High blood pressure is classified as primary (essential) hypertension or secondary hypertension. About 90–95% of cases are primary, defined as high blood pressure due to nonspecific lifestyle and genetic factors. Lifestyle factors that increase the risk include excess salt in the diet, excess body weight, smoking, physical inactivity and alcohol use. The remaining 5–10% of cases are categorized as secondary high blood pressure, defined as high blood pressure due to an identifiable cause, such as chronic kidney disease, narrowing of the kidney arteries, an endocrine disorder, or the use of birth control pills.
Blood pressure is classified by two measurements, the systolic and diastolic pressures, which are the maximum and minimum pressures, respectively. For most adults, normal blood pressure at rest is within the range of 100–130 millimeters mercury (mmHg) systolic and 60–80 mmHg diastolic. For most adults, high blood pressure is present if the resting blood pressure is persistently at or above 130/80 or 140/90 mmHg. Different numbers apply to children. Ambulatory blood pressure monitoring over a 24-hour period appears more accurate than office-based blood pressure measurement.
Hypertension is twice as common in people with diabetes as contrasted with people who don’t have diabetes. Lifestyle changes and medications can lower blood pressure and decrease the risk of health complications. Lifestyle changes include weight loss, physical exercise, decreased salt intake, reducing alcohol intake, and a healthy diet. If lifestyle changes are not sufficient, then blood pressure medications are used. Up to three medications taken concurrently can control blood pressure in 90% of people.
The treatment of moderately high arterial blood pressure (defined as >160/100 mmHg) with medications is associated with an improved life expectancy. The effect of treatment of blood pressure between 130/80 mmHg and 160/100 mmHg is less clear, with some reviews finding benefit and others finding unclear benefit. High blood pressure affects between 16 and 37% of the population globally. In 2010 hypertension was believed to have been a factor in 18% of all deaths (9.4 million globally).
Severely elevated blood pressure (equal to or greater than a systolic 180 or diastolic of 120) is referred to as a hypertensive crisis.
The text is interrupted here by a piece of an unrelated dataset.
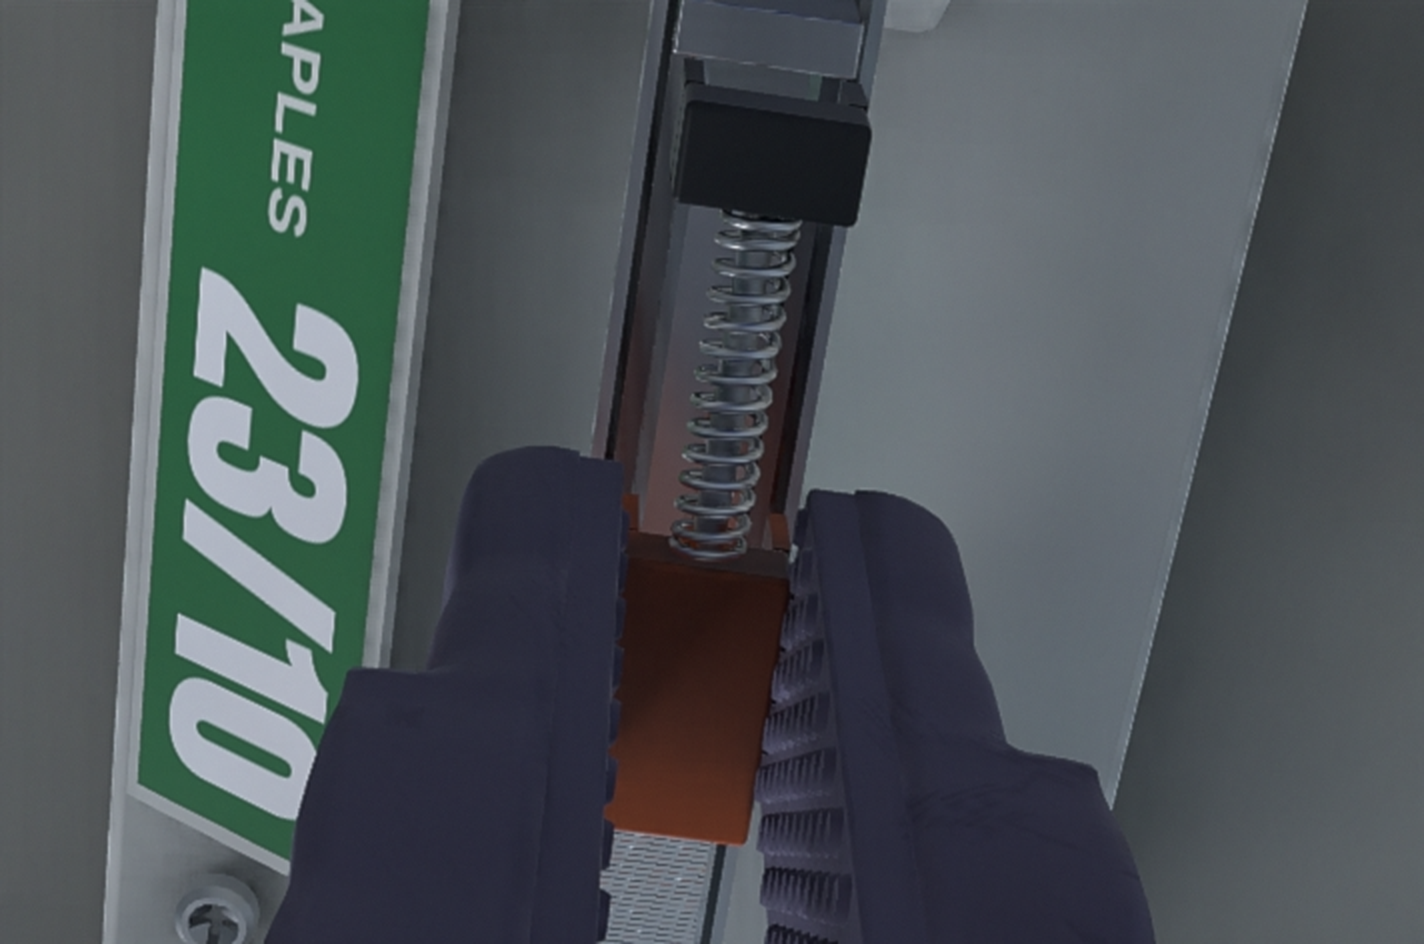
Hypertensive crisis is categorized as either hypertensive urgency or hypertensive emergency, according to the absence or presence of end organ damage, respectively. In hypertensive urgency, there is no evidence of end organ damage resulting from the elevated blood pressure. In these cases, oral medications are used to lower the BP gradually over 24 to 48 hours.
In hypertensive emergency, there is evidence of direct damage to one or more organs. The most affected organs include the brain, kidney, heart and lungs, producing symptoms which may include confusion, drowsiness, chest pain and breathlessness. In hypertensive emergency, the blood pressure must be reduced more rapidly to stop ongoing organ damage, however, there is a lack of randomized controlled trial evidence for this approach.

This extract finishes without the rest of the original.